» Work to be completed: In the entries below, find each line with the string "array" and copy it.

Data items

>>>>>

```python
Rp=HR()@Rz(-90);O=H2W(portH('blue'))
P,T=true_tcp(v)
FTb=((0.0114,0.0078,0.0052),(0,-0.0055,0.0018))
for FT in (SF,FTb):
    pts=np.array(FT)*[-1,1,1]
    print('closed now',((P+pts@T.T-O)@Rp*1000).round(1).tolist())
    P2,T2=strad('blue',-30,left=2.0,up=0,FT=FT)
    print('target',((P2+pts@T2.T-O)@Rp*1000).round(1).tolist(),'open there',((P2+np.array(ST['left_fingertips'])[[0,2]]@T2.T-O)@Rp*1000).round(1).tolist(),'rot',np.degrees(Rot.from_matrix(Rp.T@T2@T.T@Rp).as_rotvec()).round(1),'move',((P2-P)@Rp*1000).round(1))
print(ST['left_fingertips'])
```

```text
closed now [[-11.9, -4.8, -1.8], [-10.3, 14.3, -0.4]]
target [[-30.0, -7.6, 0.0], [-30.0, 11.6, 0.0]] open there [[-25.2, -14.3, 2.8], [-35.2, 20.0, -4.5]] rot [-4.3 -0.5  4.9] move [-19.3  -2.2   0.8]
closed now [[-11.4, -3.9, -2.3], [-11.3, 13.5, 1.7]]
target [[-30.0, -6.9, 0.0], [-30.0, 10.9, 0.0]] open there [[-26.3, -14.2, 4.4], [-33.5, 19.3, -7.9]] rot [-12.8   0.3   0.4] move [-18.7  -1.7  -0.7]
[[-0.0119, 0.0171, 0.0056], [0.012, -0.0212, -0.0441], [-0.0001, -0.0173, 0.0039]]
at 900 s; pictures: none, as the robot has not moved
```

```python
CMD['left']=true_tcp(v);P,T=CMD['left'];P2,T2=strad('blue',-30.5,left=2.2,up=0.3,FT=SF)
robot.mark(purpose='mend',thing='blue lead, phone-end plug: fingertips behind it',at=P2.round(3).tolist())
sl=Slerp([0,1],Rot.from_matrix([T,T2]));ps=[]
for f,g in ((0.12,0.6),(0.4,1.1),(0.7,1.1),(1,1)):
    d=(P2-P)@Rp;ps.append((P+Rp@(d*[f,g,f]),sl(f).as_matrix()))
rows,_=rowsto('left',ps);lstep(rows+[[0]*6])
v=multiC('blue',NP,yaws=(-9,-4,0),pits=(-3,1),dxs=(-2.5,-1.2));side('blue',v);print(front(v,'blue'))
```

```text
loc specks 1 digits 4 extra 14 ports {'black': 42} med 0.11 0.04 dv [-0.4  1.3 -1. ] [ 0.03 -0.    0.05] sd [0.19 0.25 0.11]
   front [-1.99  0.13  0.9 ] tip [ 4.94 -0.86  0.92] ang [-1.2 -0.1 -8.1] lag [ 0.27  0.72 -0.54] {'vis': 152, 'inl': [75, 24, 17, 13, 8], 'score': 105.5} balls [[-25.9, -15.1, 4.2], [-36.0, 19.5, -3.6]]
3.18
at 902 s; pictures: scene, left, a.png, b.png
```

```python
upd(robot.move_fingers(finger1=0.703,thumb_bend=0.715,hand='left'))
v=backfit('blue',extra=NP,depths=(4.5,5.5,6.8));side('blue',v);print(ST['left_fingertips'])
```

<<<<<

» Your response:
    pts=np.array(FT)*[-1,1,1]
    print('target',((P2+pts@T2.T-O)@Rp*1000).round(1).tolist(),'open there',((P2+np.array(ST['left_fingertips'])[[0,2]]@T2.T-O)@Rp*1000).round(1).tolist(),'rot',np.degrees(Rot.from_matrix(Rp.T@T2@T.T@Rp).as_rotvec()).round(1),'move',((P2-P)@Rp*1000).round(1))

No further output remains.